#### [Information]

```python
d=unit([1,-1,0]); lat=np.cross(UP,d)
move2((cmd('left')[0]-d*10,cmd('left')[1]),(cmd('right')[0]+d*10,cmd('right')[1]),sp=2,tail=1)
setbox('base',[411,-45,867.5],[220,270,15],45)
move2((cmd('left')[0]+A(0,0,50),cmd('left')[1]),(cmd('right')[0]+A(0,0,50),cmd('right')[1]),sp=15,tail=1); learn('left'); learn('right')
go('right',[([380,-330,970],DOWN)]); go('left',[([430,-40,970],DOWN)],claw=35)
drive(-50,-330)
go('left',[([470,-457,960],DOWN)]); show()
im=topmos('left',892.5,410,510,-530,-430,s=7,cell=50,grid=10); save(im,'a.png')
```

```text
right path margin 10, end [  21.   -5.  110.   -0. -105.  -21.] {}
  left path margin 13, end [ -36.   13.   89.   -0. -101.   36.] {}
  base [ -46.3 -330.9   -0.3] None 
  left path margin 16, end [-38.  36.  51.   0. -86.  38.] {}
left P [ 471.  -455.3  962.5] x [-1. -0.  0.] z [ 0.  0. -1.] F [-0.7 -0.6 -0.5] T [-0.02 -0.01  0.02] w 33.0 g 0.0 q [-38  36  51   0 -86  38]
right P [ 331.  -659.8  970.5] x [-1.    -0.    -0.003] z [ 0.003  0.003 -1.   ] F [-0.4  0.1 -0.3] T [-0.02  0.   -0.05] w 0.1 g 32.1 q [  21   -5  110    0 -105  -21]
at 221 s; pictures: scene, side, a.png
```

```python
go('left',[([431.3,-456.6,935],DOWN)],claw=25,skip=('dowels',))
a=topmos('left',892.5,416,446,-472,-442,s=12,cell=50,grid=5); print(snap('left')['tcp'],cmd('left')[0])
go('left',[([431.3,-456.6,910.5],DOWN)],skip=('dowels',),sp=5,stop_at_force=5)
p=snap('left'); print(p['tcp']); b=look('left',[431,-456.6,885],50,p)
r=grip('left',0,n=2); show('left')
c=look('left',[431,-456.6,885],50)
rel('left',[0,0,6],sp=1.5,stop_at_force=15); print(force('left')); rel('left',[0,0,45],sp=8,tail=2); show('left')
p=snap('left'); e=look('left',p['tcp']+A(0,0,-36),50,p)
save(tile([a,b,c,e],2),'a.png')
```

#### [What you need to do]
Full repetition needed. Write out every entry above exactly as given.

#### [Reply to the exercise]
```python
d=unit([1,-1,0]); lat=np.cross(UP,d)
move2((cmd('left')[0]-d*10,cmd('left')[1]),(cmd('right')[0]+d*10,cmd('right')[1]),sp=2,tail=1)
setbox('base',[411,-45,867.5],[220,270,15],45)
move2((cmd('left')[0]+A(0,0,50),cmd('left')[1]),(cmd('right')[0]+A(0,0,50),cmd('right')[1]),sp=15,tail=1); learn('left'); learn('right')
go('right',[([380,-330,970],DOWN)]); go('left',[([430,-40,970],DOWN)],claw=35)
drive(-50,-330)
go('left',[([470,-457,960],DOWN)]); show()
im=topmos('left',892.5,410,510,-530,-430,s=7,cell=50,grid=10); save(im,'a.png')
```

```text
right path margin 10, end [  21.   -5.  110.   -0. -105.  -21.] {}
  left path margin 13, end [ -36.   13.   89.   -0. -101.   36.] {}
  base [ -46.3 -330.9   -0.3] None 
  left path margin 16, end [-38.  36.  51.   0. -86.  38.] {}
left P [ 471.  -455.3  962.5] x [-1. -0.  0.] z [ 0.  0. -1.] F [-0.7 -0.6 -0.5] T [-0.02 -0.01  0.02] w 33.0 g 0.0 q [-38  36  51   0 -86  38]
right P [ 331.  -659.8  970.5] x [-1.    -0.    -0.003] z [ 0.003  0.003 -1.   ] F [-0.4  0.1 -0.3] T [-0.02  0.   -0.05] w 0.1 g 32.1 q [  21   -5  110    0 -105  -21]
at 221 s; pictures: scene, side, a.png
```

```python
go('left',[([431.3,-456.6,935],DOWN)],claw=25,skip=('dowels',))
a=topmos('left',892.5,416,446,-472,-442,s=12,cell=50,grid=5); print(snap('left')['tcp'],cmd('left')[0])
go('left',[([431.3,-456.6,910.5],DOWN)],skip=('dowels',),sp=5,stop_at_force=5)
p=snap('left'); print(p['tcp']); b=look('left',[431,-456.6,885],50,p)
r=grip('left',0,n=2); show('left')
c=look('left',[431,-456.6,885],50)
rel('left',[0,0,6],sp=1.5,stop_at_force=15); print(force('left')); rel('left',[0,0,45],sp=8,tail=2); show('left')
p=snap('left'); e=look('left',p['tcp']+A(0,0,-36),50,p)
save(tile([a,b,c,e],2),'a.png')
```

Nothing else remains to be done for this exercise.